When I was a child, whenever I travelled in our family car I got travel sickness. Dad fixed this by installing a metal impregnated rubber strap that touched the road intermittently. The logic behind this was that static electricity build-up which was inducing the sickness was being discharged to the road by the intermittent touching. I know that jet airliners have probes that point backwards and from the trailing points, static electricity is discharged. This is a real phenomenon and the treatment simple and effective.

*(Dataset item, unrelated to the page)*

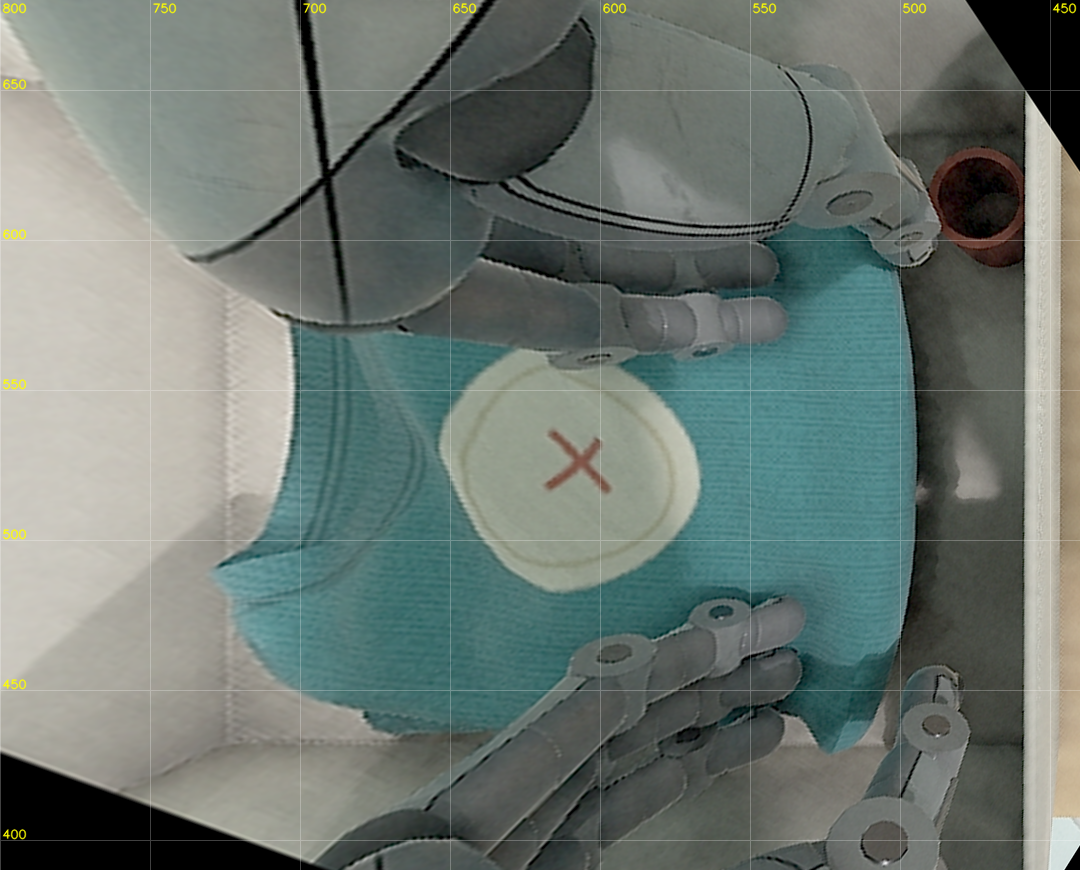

Can I have a feeling from other Grenadier drivers about this issue. Is it real and what strategies have you taken to prevent it?
 
It’s likely the B-pillar location. It’s pretty far forward relative to most other cars. Was she sitting very far back or low? Lift the seat a little. That may help. I noticed the pillar location while test driving, making a right turn at an angle and leaning forward a bit to see the cars coming. Not an issue for me at all, but could be for some🤷
 
If you get a tens unit, and put the pads on your temples at level 10, it'll balance your soul's magnetic field with the smart alternator that's causing this by not charging the battery to full. What you're feeling is your soul tearing away from your inner ear due to a low battery charge.
 
Not caused by static but could be the motion. If you feel as though it is static the person will only need to touch something metal in the vehicle like the body then they will be discharged to the vehicle just like you are supposed to do when you fill our tank with fuel. Touch metal and its solved. FYI airplanes have that static dong because they are avoiding it turning static into RF and interfering with transmission.
 
Spent more 14+ hour drive days in a Grenadier than I can count, many of those with my GF in the passenger seat, and never once any sort of motion sickness from the vehicle. Whether seated upright or reclined back and napping
 
IME, motion sickness, assuming that's the same as your term for “travel sickness”, is caused by two main factors:

1) Frequency of the motion: Think of a sine wave. Some people cannot tolerate a slow wave action, whereas others get sick when the wave action is sharper. Think of a slow rocking of the sea vs the wave action on a boat during storm.

The same idea translates to a vehicles suspension. My wife and kid could not tolerate the suspension in my Ford Raptor. It had a pretty cushy almost wallow(y) plushness to it. In comparison the Grenadier is much firmer.

2) Vestibular: Body roll around corners is more than other vehicles and the delay in response can affect the senses, since your eyes are seeing one thing but your vestibular system is sensing another. Basically when the truck goes left and the body rolls right, it can start to mess with a persons internal equilibrium when repeated over and over on a curvy road.
 
Is travel sickness a common feature of driving in a Grenadier? I took one for a test drive over varying terrain including a bumpy, windy road and my poor wife developed travel sickness. Of the four other cars we have taken over the same route, only the Grenadier was accompanied by this side effect.

When I was a child, whenever I travelled in our family car I got travel sickness. Dad fixed this by installing a metal impregnated rubber strap that touched the road intermittently. The logic behind this was that static electricity build-up which was inducing the sickness was being discharged to the road by the intermittent touching. I know that jet airliners have probes that point backwards and from the trailing points, static electricity is discharged. This is a real phenomenon and the treatment simple and effective.

Can I have a feeling from other Grenadier drivers about this issue. Is it real and what strategies have you taken to prevent it?
Only when I cannot drive it remotely as much as I would like!
 
Let your wife drive and see if it happens.
And ban her from looking at her phone whilst passengerising, to coin a word.